Guess right with men’s college basketball champ Duke Blue Devils? Think the Golden State Warriors will take it all this June in professional hoops? If you’re among the millions of fans who systematically try to pinpoint winners before the big games, consider that similar strategies can also apply to your stock picks.
Consider how you make your sports selections. Is it by your intuition or a team’s cute mascot? Or by researching previous match-ups and outcomes?
Perhaps the best investment strategy I ever heard of that didn’t work in the long run was that of the Beardstown Ladies. Similar to those who pick teams with cool logos, the Beardstown Ladies of the mid-1990s bought stock in companies that made products the women used in their homes. If the ladies liked a household cleaner, for instance, they pooled funds and bought stock in the manufacturer.
This group of small-town Ohio ladies, once told to leave investing to their men, claimed initial returns exceeding 23%. So does this approached rooted in inconceivable common-sense (to quote the title of their investing book) actually work?

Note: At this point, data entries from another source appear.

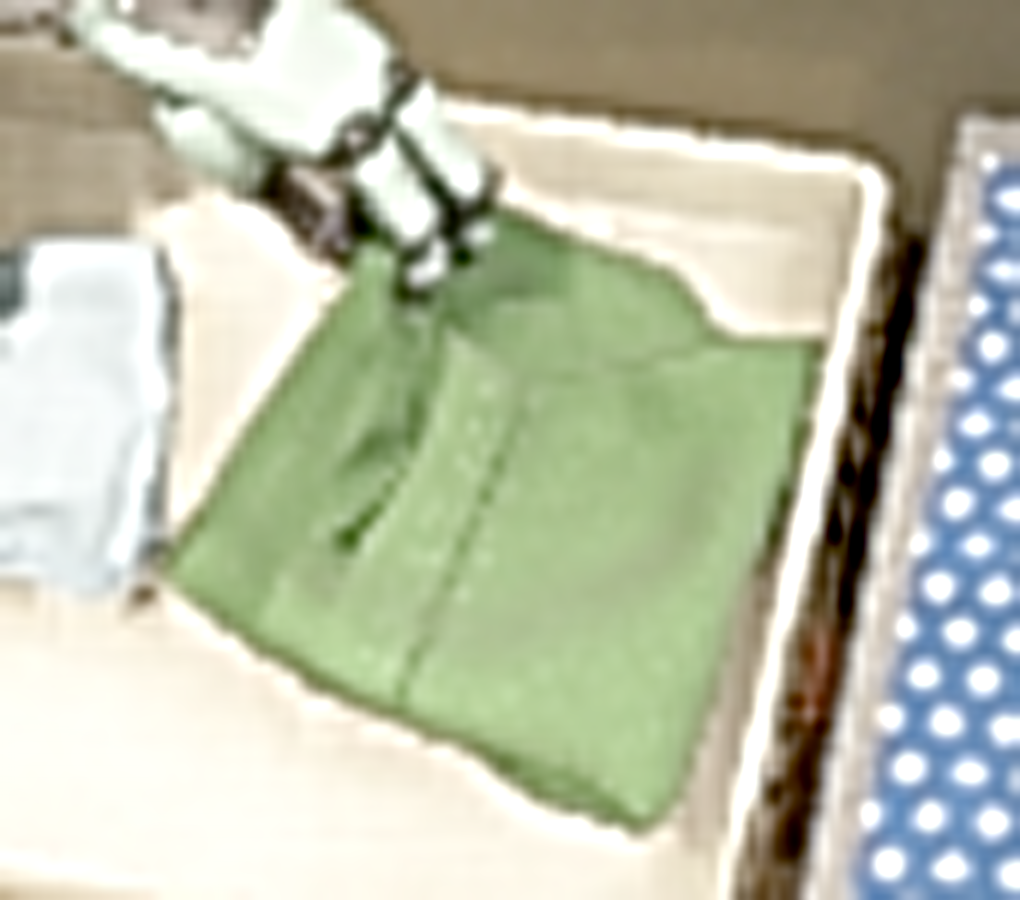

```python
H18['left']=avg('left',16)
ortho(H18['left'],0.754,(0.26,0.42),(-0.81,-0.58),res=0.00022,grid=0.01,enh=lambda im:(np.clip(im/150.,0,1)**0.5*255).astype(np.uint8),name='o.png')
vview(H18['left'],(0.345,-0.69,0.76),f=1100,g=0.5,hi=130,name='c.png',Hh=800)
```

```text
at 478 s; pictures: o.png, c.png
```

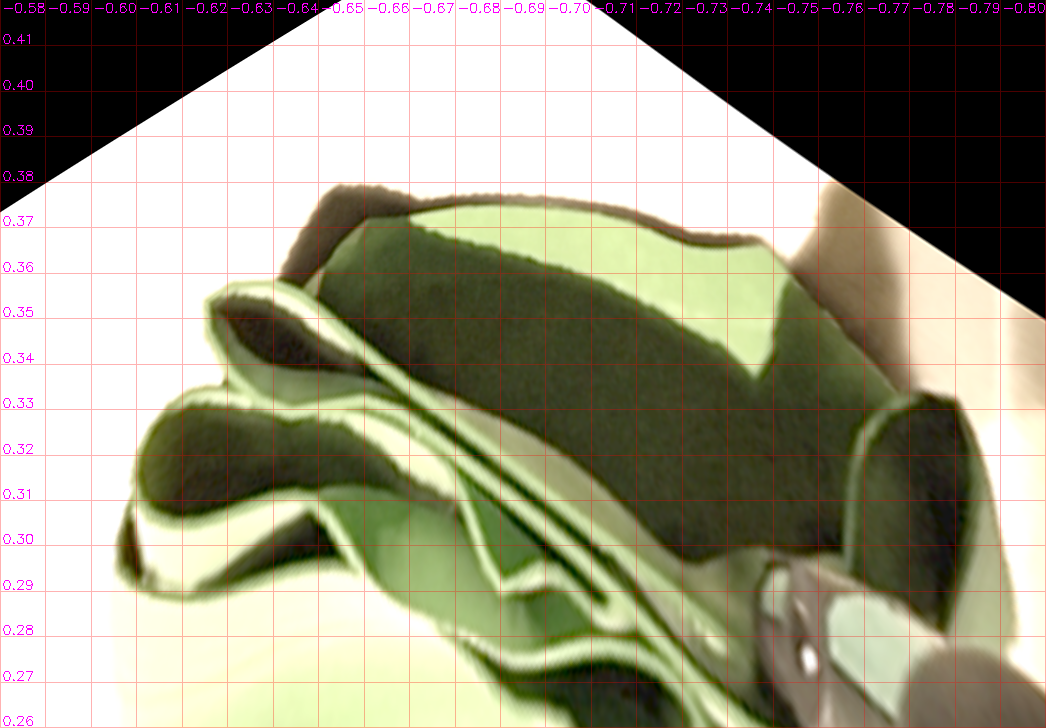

What do you think? The Ladies’ audited results resembled those of my friends who pick sports teams based on uniform colors and mascots: sometimes lucky and other times wretched.
Maybe you devote a great deal of time and money to your picks both on the field and in the market. You’re not alone. Again to cite sports, in 2000 the National Football League’s Washington Redskins decided to field the best players available, at an amazing price tag.

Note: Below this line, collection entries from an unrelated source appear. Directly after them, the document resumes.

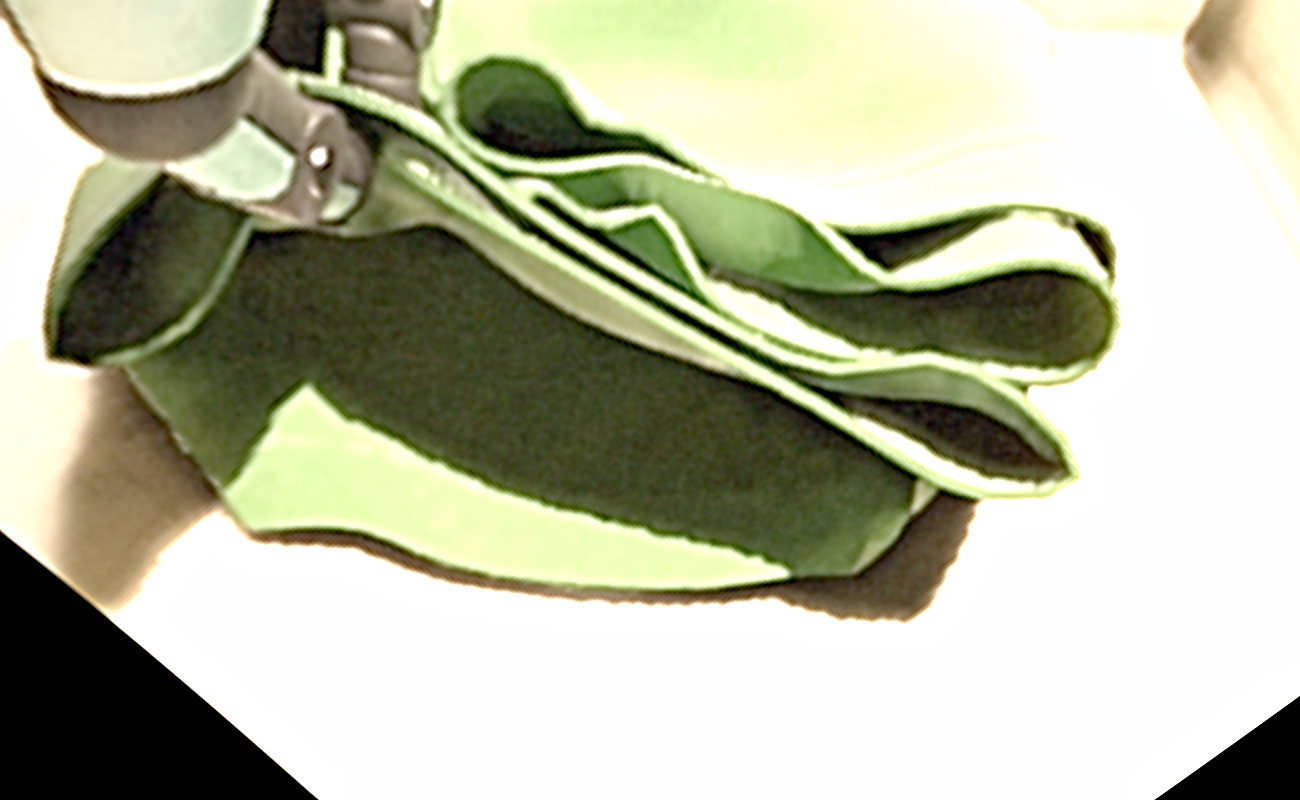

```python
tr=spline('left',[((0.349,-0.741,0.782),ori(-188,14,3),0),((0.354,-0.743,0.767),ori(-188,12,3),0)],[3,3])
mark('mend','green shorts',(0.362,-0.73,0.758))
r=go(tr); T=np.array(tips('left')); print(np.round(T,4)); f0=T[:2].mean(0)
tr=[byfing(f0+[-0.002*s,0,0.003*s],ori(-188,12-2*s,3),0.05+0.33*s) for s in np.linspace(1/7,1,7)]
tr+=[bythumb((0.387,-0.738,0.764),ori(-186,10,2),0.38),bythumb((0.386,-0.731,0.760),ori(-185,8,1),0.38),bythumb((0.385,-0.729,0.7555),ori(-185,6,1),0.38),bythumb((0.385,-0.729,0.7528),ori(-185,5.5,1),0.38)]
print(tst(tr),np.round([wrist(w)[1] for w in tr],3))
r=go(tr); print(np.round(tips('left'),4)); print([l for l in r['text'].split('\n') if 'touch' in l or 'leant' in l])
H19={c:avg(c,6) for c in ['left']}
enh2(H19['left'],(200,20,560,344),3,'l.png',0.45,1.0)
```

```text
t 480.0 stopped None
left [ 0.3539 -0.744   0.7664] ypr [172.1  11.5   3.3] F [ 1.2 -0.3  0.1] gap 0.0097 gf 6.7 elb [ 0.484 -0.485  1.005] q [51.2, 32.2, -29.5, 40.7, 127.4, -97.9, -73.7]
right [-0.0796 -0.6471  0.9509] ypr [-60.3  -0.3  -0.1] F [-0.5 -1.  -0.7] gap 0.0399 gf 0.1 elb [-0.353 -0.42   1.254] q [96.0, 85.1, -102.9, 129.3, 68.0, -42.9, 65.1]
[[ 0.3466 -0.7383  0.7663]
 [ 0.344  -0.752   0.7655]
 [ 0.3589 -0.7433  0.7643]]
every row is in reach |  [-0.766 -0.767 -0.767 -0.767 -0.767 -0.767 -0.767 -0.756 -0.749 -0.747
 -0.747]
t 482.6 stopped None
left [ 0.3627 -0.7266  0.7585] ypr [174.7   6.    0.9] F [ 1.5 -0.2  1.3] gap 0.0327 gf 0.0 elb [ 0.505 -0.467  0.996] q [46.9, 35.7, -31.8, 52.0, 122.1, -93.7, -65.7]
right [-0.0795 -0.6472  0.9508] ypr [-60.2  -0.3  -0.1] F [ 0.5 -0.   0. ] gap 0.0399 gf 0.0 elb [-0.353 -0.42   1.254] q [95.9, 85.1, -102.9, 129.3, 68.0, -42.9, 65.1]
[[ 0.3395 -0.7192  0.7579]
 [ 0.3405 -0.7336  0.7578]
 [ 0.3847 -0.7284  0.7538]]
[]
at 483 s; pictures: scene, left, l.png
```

The team boasted the (supposedly) top players in every critical position and entered the season with its toughest decision being where to place the Lombardi Trophy after winning the Super Bowl. That season, these great individual players finished last as a team.
When individual players dominate, teams often fail. When you play the market based solely on what cleans your counters best, your real returns might in fact lag market indexes such as the Standard & Poor’s 500. That was sure true of the Beardstown Ladies’ performance when auditors picked apart the group’s ballyhooed claims.
Your portfolio and retirement savings must respect the value of teamwork and research. Sure, we all try to buy into strong companies that enjoy good prospects for success. Just as your basketball team can’t consist of players of only position – no matter how good each player is individually – you should invest in more than one market sector.
The S&P index comprises nine sectors of stocks: technology, financials, health care, consumer discretionary (such as entertainment and restaurant companies), industrials, consumer staples, energy, utilities and materials. How are sectors doing, based on mutual funds that track them? Who’s going for the championship?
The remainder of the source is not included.